Jim Heijman in zijn finalepartij tegen Coen van Winden.
Jim Heijman in zijn finalepartij tegen Coen van Winden. Foto: Archiefbeeld HvH

Jim Heijman heeft gewillige sparringpartner

Sport 749 keer gelezen

JUDO
Nieuwerkerk aan den IJssel - “Ik probeer er het beste van te maken”, zegt judoka Jim Heijman. Bij gebrek aan tegenstanders heeft zijn vader zich opgeworpen als sparringpartner. “Hij werkt lekker mee.”

Door Erik van Leeuwen

Afgelopen week gingen de deuren van het nationaal trainingscentrum op Papendal weer open, maar de zaal naar de judomat bleef wel op slot. Heijman en de andere leden van de nationale judoselectie zijn nog niet welkom. “Als er één sport een contactsport is, dan is het judo wel.”

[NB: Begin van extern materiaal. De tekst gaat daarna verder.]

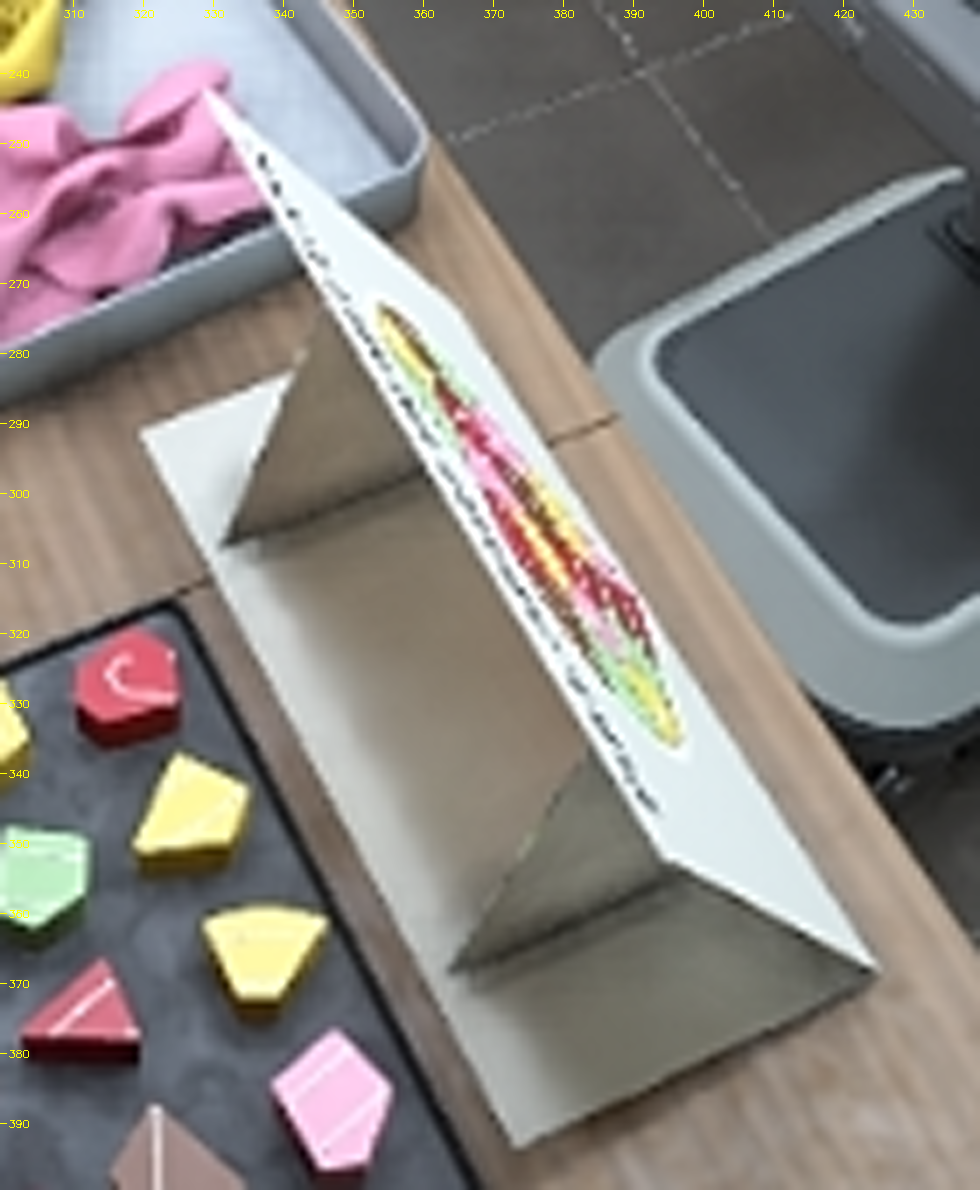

Heijman (23) is dan ook nauwelijks verbaasd. “De atleten kunnen buiten gewoon hun programma draaien. Wij als judoka’s kunnen onmogelijk die anderhalve meter afstand aanhouden. Wellicht dat het krachthonk binnenkort wel open gaat.”

Voor Heijman, afgelopen jaar gekozen tot sportman van Zuidplas, heeft de sluiting van Papendal ook een praktisch voordeel. Hij heeft veel meer tijd, tijd die anders opgaat aan reizen. 

“Ik studeer nog op de TU in Delft. Daar deed ik vanwege mijn sport de helft van de vakken. Ik heb nu veel meer tijd, ook omdat alles voor mijn studie online wordt aangeboden. Ik heb er intussen een vak bijgenomen. Een half uur na mijn training kan ik al achter de computer zitten.”

Dat trainen gaat hem, ondanks de beperkende maatregelen, goed af. “Met mijn ouders woon ik op een boot. Daar hebben we de benedenverdieping ingericht als binnengym. Daar ben ik veel te vinden.”

Daarnaast rijdt hij één, twee per week naar Amsterdam. “Een vader van een vriend van mij die ook in Papendal traint heeft een sportschool. Ze hebben toestellen in hun achtertuin gezet. Daar kan ik terecht voor het echte krachtwerk.”

Uitdagingen
“Daarnaast probeert de coach ons via de groepsapp te prikkelen met uitdagingen. Dat kan van alles zijn. Afgelopen week moesten we zo veel mogelijk calorieën verbranden. Dus was het veel hardlopen en fietsen.”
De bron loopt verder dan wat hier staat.